My fingers dig into my thighs. The memory rises—small hands slick and red, warmth draining from something beneath them, a sound that wasn’t human and wasn’t anything a child should produce.
“Every time she surfaces, you risk becoming that girl again.” She tucks a strand of wet hair behind my ear—tenderness and blade, always both, always at once. “The suppression, the glamour, this marriage—all of it keeps you from being her.”
Same words, same cadence, same devastating softness. But tonight they press against skin still carrying someone else’s warmth, and the distance between what she calls protection and what freedom tastes like is enormous.

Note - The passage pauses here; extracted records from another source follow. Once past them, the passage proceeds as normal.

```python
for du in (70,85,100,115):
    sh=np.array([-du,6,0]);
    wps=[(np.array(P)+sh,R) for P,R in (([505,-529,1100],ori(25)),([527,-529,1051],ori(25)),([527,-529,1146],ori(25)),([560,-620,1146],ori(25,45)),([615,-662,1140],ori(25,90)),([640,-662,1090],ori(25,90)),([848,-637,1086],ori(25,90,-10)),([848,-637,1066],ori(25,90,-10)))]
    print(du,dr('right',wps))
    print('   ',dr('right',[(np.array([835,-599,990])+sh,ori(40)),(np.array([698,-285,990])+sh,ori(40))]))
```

“I understand,” I say, because I’ve been saying it for thirteen years and stopping now would cost more than I can pay.
“Good.” She studies my face one final beat, then pulls the door shut. Her footsteps fade down the hall.
I sit in the muted silence of a body compressed again, my wolf barely a whisper behind glass so thick I can hardly feel her breathing. An hour ago she was surging, tasting air for the first time—and Mom is going to make sure she never tastes it again.